Certainly, PROMISE is a very general procedure that must be customized to specific applications. The general concept presented here can be easily extended to accomodate stratified analyses by incorporating a stratum variable into the statistics T_j(·) and R_g(·) and restricting the permutations appropriately. As with other permutation−based methods, defining too many strata for stratified analysis may severely limit the statistical power of the analysis by reducing the number of available permutations. Additionally, the statistics T_j(·) and the most interesting results d_j must be defined in an application-appropriate manner. Also, PROMISE can be adapted so that SNP genotypes can be used as the genomic variables.

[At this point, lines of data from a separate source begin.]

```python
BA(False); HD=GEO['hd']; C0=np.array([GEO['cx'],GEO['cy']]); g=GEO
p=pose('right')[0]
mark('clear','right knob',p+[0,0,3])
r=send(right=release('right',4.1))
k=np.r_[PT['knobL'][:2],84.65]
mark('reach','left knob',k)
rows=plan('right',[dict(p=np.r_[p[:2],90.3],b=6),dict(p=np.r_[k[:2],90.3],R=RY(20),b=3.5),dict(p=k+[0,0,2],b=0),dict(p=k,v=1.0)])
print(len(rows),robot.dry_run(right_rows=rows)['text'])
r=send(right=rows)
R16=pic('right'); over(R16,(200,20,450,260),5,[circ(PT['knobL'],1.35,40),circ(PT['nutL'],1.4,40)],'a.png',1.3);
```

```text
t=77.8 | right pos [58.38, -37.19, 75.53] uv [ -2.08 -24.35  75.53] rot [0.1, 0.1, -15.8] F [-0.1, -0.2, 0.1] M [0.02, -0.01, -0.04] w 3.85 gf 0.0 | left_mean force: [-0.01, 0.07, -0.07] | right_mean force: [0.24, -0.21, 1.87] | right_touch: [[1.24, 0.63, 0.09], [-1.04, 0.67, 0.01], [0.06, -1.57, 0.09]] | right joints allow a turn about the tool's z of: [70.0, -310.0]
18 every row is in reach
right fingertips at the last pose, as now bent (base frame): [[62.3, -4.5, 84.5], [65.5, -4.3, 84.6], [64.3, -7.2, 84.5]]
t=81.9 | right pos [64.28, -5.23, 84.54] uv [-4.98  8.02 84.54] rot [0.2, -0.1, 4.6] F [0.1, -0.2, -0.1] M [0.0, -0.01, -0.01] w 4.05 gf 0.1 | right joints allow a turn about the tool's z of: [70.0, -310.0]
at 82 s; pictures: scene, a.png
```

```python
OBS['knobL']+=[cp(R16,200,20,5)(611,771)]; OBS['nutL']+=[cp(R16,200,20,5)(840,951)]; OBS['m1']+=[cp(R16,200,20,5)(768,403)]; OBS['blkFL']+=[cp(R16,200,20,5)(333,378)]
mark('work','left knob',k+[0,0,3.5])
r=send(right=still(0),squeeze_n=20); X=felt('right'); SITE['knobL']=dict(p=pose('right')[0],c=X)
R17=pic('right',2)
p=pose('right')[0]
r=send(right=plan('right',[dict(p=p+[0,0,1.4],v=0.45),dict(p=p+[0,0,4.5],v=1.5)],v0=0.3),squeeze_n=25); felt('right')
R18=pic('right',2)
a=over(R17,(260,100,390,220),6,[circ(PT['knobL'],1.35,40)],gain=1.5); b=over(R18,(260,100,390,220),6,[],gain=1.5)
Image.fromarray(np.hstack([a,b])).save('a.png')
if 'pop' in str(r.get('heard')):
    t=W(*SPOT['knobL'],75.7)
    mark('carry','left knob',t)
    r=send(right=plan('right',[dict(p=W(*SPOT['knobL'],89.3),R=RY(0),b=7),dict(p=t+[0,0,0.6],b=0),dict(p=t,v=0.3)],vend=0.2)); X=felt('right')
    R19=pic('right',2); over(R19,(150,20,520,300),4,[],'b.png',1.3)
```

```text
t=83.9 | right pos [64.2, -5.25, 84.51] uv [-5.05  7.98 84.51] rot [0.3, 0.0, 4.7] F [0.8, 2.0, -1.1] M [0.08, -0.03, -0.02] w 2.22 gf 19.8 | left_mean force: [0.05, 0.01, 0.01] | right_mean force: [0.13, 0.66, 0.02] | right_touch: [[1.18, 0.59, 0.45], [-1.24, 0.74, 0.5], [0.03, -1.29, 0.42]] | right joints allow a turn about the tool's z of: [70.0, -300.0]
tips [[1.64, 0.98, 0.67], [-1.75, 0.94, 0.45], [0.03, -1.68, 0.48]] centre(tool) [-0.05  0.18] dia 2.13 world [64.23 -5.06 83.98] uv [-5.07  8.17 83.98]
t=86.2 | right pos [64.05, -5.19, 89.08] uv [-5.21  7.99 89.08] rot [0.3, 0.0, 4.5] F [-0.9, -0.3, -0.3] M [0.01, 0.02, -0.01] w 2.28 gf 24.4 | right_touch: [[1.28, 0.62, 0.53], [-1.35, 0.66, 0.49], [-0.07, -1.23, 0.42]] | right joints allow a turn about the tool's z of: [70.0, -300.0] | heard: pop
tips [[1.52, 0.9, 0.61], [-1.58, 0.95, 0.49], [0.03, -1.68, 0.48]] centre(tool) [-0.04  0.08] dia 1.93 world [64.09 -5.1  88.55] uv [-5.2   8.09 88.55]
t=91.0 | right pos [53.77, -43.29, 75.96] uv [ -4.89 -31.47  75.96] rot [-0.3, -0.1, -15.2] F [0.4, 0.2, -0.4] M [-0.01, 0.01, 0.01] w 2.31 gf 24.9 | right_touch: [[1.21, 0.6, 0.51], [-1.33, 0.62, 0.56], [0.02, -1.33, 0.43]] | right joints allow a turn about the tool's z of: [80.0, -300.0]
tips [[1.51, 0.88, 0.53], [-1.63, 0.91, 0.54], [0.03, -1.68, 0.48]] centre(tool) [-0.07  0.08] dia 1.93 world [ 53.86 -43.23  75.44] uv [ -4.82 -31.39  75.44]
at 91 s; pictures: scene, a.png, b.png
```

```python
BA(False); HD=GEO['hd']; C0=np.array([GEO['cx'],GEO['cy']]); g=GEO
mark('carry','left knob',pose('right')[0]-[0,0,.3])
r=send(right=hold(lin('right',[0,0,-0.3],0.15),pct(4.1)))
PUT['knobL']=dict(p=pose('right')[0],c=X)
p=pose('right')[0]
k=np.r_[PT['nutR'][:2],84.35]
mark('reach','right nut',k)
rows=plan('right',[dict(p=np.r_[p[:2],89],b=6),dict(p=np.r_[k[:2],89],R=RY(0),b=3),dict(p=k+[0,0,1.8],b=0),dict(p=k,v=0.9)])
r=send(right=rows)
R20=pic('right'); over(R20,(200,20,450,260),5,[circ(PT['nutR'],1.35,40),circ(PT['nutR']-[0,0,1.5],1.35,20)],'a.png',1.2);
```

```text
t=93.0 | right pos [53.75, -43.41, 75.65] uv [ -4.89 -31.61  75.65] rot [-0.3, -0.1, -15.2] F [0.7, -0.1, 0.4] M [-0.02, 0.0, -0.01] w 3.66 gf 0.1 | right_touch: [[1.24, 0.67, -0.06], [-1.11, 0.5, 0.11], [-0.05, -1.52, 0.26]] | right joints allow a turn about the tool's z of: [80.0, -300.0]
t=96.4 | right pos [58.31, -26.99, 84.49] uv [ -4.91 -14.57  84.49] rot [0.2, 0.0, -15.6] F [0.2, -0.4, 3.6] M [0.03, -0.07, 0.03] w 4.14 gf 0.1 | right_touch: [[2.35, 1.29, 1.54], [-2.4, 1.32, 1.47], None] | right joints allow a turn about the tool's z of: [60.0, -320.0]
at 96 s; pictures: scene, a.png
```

Future research should explore how to modify or generalize the correlation statistics and the way they are combined to form the PROMISE statistic. In this work, we used a geometric interpretation of the correlation vector to motivate the dot product as an objective way to uniquely define the PROMISE statistic given sufficient prior biological knowledge about the endpoint variables. Other ways to define the PROMISE statistic may prove useful in practice as well. Another approach to define the PROMISE statistic would be to define a vector d that subjectively weighs the correlations according to their practical relevance. For instance, in our example application, one may wish to give more weight to EFS due to its obvious importance for the patients. Additionally, it would be interesting to develop methods to define interesting result vectors and test statistics for applications with thousands of endpoint variables and thousands of genomic variables.

However, great caution should be exercised when using subjectively defined d because the statistical significance may be exaggerated if d is not selected a priori or if PROMISE is used as an exploratory procedure to perform many analyses with different d vectors. Users should definitely avoid using the observed correlations for specific genes to define d. If d is defined to maximize the dot-product in (2) for a specific gene, the procedure will give a very small P-value for that gene. In this case, the small P-value will greatly exaggerate statistical significance. In such a situation, the small P-value reflects the fact that the coefficients d were selected to maximize the statistic R_g instead of indicating that the observed correlations did not arise by chance. If a search is performed for d, the P-value should adjust for that search in some manner. Nesting the search within each permutation round would be one way to perform such an adjustment and give meaningful P-values.

We do not recommend that the PROMISE procedure be used for applications in which there is not adequate prior biological knowledge about the endpoint variables to objectively define the vector d. Our simulations suggest that canonical correlation is a good method for such a setting if the variables are appropriate for CC analysis.